Le Parisien Mathieu Bastareaud tente d'échapper à Bertrand Guiry, le 18 septembre 2010 à Perpignan. — R.Roig / AFP

Tout le monde sait qu’un match de rugby dure 80 minutes. Tout le monde ou presque. Le début de saison du Stade Français laisse à penser que ce détail échappe aux joueurs de Michaël Cheika. A Perpignan, terre hostile par excellence pour l’équipe visiteuse, les Parisiens ont mené 21-12 à la 55e minute avant que l’arrière Jérôme Porical n’enfile son costume de sauveur, permettant aux Catalans de s’imposer sur le fil (22-21).

 Après avoir inexplicablement craqué la semaine dernière face à Brive et frôlé la correctionnelle contre Castres lors de la 4e journée,  Paris laisse encore échapper une victoire pourtant à sa portée. De quoi énerver – un peu – le placide Michaël Cheika: «Une fois de plus on marque plus d'essais que notre adversaire mais on s'incline au finish. Je ne parlerai pas de l'arbitrage puisqu’en France on n'a pas le droit d'en parler». Le coach parisien ne digère toujours pas l’essai refusé par l’arbitre vidéo à Dimitri Szarzewski peu après la reprise.

Cheika: «Fier de mes joueurs»


Avec cette quatrième défaite en sept journées, Paris navigue à une modeste 9e place. Pourtant, l’heure n’est pas encore à tirer le signal d’alarme. Après le camouflet subi face à Brive, les coéquipiers de Sergio Parisse n’ont pas sombré.
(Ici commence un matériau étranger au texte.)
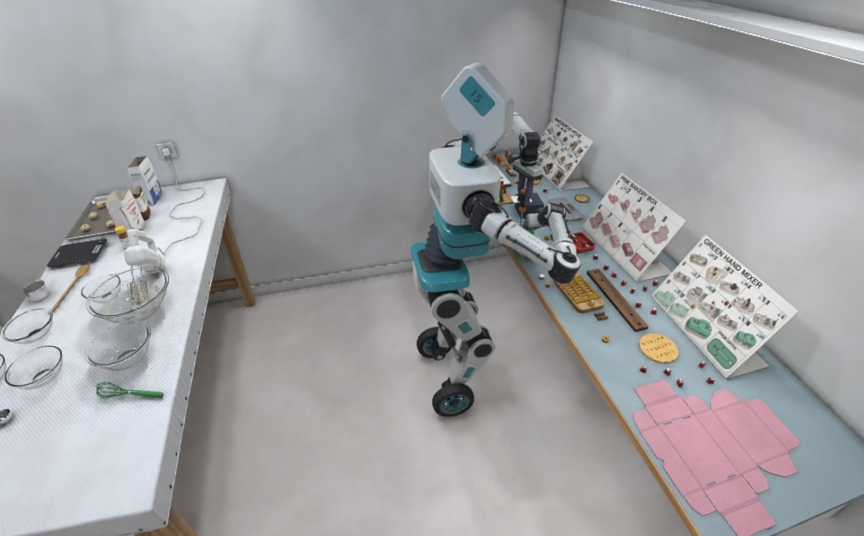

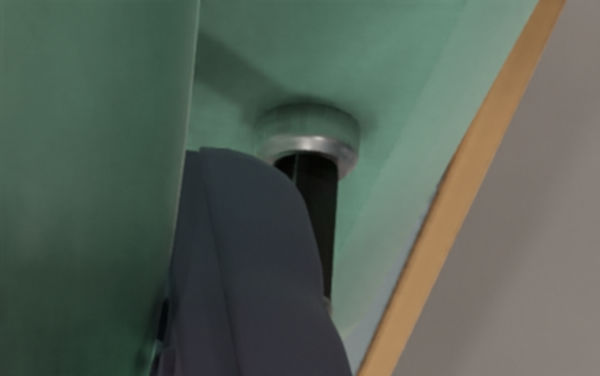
Mieux, ils ont longtemps dominé le récent finaliste du championnat de France. «Je suis déçu du résultat mais très fier de mes joueurs qui ont montré beaucoup d'envie et de solidarité malgré de nombreuses absences», cherche à positiver Cheika. 

Julien Dupuy (encore sorti sur blessure à l’heure de jeu) résume l’état d’esprit des troupes: «On a des regrets. On a de réelles occasions mais des décisions ne tournent pas en notre faveur et après on perd le fil du match.» Les Parisiens doivent perdre cette mauvaise habitude dès la semaine prochaine à Agen, sous peine de voir le bon wagon s’en aller en tête du classement.